Green infrastructure (GI) refers to all vegetation in urban areas, including: parks, gardens, green roofs and walls, grass verges and street trees. Just like our grey infrastructure, GI delivers environmental, health, social and economic benefits in our towns and cities that are critical to modern society.

Quantifiable benefits include sustainable drainage and microclimate regulation that offer increased resilience to more frequent high-rainfall events, and higher air temperatures, in our changing climate.

Many benefits of GI have a direct bearing on human health and translate into economic benefits through health-costs saved and working days gained.

We focus here on one public health benefit — improved urban air quality.

The World Health Organization (WHO) identifies air pollution as the greatest environmental risk to human health, with 90% of the world’s urban population living in cities exceeding its air quality guidelines. In the UK each year, it contributes to roughly 40,000 deaths and costs city-regions over £20bn.

We focus particularly on roadside air quality as road transport is the main source of outdoor air pollution in urban areas.

How does GI affect urban air quality, and how can we deliver reliable benefits?

GI can, in principle, affect both the deposition (removal) and dispersion (distribution) of air pollutants.

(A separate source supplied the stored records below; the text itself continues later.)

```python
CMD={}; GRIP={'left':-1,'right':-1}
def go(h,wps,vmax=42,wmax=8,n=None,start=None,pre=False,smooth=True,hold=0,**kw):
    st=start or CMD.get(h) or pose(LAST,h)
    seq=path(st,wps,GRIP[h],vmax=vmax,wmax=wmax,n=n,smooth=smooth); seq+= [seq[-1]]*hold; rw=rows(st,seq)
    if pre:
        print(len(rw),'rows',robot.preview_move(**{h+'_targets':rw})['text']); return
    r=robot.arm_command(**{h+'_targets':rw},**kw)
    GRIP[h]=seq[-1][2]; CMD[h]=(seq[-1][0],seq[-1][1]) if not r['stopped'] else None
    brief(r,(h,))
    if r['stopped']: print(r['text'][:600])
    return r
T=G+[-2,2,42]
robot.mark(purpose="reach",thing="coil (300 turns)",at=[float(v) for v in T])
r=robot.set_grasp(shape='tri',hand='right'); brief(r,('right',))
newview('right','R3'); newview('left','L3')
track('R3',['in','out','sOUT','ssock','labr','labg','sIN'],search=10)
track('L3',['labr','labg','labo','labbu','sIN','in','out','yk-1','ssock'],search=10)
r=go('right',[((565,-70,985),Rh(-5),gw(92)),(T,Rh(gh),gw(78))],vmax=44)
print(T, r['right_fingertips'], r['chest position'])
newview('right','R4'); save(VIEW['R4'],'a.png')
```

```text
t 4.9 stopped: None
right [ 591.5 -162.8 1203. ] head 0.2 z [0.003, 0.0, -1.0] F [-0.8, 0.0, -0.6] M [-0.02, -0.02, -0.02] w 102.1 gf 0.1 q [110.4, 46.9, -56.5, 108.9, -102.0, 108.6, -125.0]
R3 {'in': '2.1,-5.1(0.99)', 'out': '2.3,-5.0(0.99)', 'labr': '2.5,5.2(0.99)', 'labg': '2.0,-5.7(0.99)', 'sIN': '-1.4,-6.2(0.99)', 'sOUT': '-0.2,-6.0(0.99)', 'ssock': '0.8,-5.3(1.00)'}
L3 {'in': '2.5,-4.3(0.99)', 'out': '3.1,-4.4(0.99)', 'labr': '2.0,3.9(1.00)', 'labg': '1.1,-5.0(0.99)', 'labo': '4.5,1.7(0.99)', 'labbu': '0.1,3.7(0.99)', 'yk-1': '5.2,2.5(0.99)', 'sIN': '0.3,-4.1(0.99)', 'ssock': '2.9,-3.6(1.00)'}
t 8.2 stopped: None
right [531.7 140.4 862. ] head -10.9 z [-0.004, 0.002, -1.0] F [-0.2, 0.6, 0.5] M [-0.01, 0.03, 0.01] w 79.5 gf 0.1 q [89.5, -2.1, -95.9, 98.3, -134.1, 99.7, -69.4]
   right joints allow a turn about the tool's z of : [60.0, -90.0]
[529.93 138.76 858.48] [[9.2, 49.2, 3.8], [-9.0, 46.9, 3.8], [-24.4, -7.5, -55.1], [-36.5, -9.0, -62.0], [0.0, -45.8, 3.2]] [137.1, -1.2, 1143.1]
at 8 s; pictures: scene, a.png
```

At regional and larger scales, the process of deposition, in which some particulate and gaseous air pollutants collide with and stick to leaves, is important. Nationally, this saves the UK over £1bn in health costs each year.

However, at the scale of urban planting, the latest independent review by DEFRA’s Air Quality Expert Group (AQEG) concluded that the benefits of deposition are very limited: it removes only a few per cent of particulate matter and perhaps an even smaller fraction of nitrogen dioxide.

In our streets, GI’s potential to improve air quality primarily lies in its ability, not to remove pollution by deposition, but to control its dispersion (i.e., distribution close to source) and thereby reduce public exposure.

First and foremost, we must reduce vehicle use, and thereby reduce road transport emissions; GI has a role to play in creating attractive environments that incentivise active travel, such as walking and cycling.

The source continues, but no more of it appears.